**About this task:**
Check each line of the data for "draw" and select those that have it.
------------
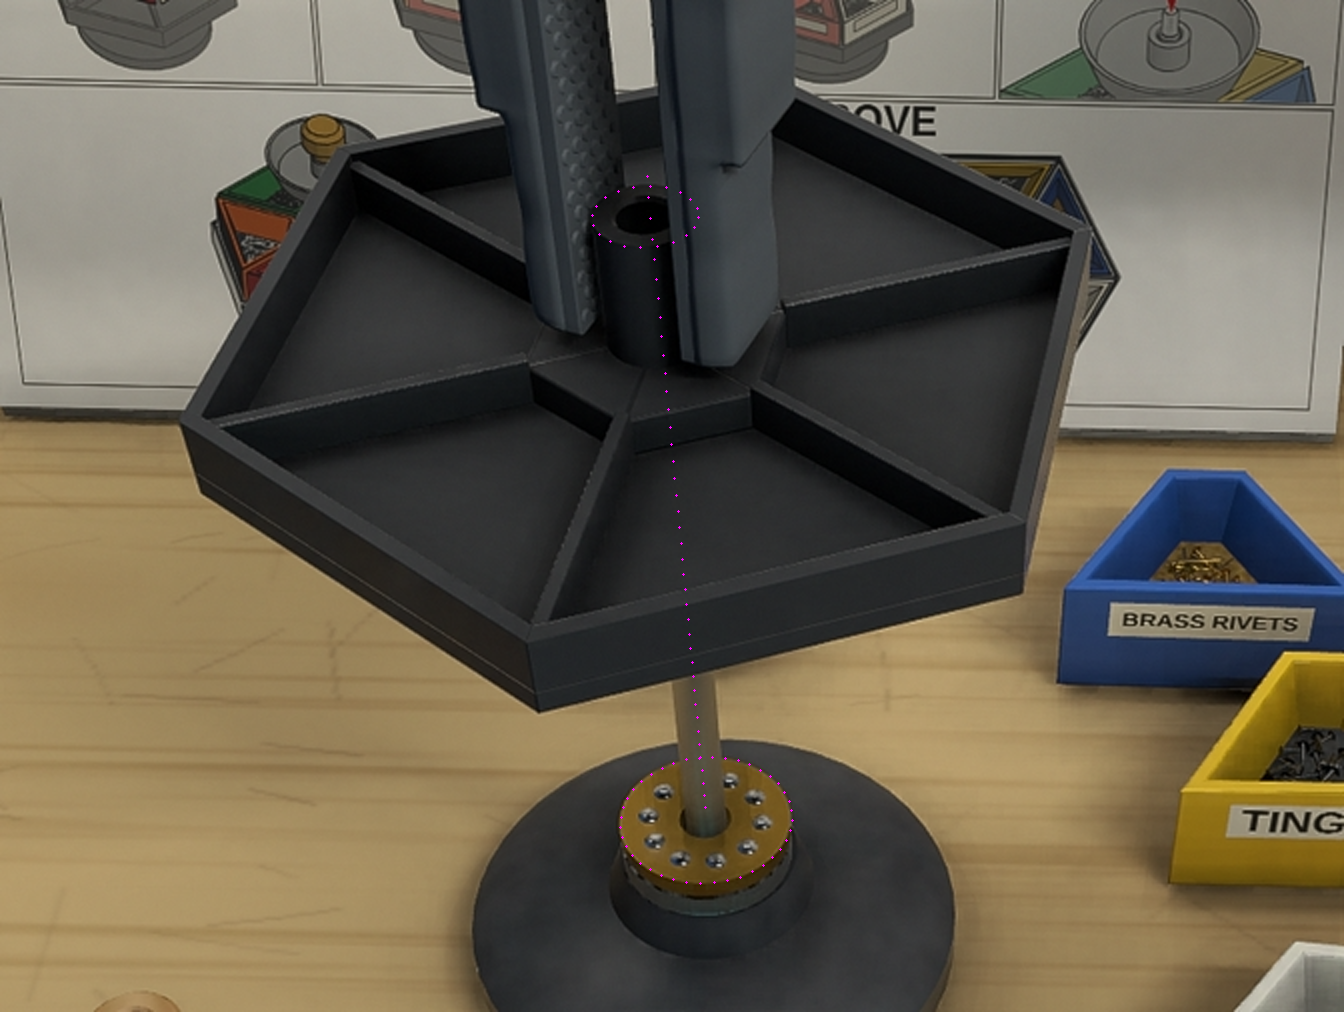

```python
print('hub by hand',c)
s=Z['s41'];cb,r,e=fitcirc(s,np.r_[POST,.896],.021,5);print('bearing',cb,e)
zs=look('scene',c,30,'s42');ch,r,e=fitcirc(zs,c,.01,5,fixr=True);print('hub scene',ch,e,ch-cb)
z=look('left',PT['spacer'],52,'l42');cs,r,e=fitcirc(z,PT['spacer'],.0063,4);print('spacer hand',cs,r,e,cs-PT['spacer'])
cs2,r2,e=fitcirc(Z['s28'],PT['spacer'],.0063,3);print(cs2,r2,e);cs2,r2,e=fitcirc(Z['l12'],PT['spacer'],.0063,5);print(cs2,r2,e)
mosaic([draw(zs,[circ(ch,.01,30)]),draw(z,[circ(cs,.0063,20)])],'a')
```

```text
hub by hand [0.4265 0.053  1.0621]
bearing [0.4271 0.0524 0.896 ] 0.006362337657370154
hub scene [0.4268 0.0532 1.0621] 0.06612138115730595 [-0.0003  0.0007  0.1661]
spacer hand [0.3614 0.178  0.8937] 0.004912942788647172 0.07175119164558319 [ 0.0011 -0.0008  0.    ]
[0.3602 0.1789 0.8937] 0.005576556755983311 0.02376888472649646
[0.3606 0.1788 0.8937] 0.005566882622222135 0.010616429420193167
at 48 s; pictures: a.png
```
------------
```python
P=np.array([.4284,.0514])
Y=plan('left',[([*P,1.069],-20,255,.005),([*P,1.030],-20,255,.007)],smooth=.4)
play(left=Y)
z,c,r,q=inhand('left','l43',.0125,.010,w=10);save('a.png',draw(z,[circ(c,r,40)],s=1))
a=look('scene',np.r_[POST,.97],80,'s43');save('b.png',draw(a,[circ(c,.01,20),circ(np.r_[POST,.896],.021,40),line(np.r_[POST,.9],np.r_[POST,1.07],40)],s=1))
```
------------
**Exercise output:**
mosaic([draw(zs,[circ(ch,.01,30)]),draw(z,[circ(cs,.0063,20)])],'a')
z,c,r,q=inhand('left','l43',.0125,.010,w=10);save('a.png',draw(z,[circ(c,r,40)],s=1))
a=look('scene',np.r_[POST,.97],80,'s43');save('b.png',draw(a,[circ(c,.01,20),circ(np.r_[POST,.896],.021,40),line(np.r_[POST,.9],np.r_[POST,1.07],40)],s=1))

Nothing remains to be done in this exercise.